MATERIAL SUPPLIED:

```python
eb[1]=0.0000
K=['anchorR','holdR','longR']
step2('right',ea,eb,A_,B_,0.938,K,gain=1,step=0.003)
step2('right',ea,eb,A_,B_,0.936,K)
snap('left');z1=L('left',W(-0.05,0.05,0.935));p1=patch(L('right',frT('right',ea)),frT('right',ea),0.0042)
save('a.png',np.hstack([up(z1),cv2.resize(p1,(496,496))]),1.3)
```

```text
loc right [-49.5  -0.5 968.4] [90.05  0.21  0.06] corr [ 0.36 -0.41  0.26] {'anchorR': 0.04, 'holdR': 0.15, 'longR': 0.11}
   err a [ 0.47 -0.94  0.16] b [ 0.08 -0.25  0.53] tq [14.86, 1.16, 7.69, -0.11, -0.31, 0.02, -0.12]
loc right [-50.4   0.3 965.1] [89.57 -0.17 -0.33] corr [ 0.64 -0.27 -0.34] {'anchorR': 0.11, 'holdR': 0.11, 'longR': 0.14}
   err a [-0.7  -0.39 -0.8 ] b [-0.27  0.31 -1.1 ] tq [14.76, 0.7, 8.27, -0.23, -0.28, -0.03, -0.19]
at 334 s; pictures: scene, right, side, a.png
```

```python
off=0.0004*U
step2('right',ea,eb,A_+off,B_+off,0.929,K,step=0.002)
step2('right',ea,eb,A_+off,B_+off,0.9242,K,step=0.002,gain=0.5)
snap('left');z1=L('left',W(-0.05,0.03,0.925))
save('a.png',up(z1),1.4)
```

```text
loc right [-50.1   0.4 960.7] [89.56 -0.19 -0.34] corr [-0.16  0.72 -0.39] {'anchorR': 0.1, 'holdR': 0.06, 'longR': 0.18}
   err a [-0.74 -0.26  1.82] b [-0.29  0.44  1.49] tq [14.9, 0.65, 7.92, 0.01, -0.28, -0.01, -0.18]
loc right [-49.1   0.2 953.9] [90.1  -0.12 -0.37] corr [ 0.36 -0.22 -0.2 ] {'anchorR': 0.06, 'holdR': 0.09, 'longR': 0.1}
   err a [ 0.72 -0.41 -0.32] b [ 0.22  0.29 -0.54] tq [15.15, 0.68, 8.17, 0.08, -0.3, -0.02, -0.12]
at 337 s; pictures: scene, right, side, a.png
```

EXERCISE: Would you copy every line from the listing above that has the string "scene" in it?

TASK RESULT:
at 334 s; pictures: scene, right, side, a.png
at 337 s; pictures: scene, right, side, a.png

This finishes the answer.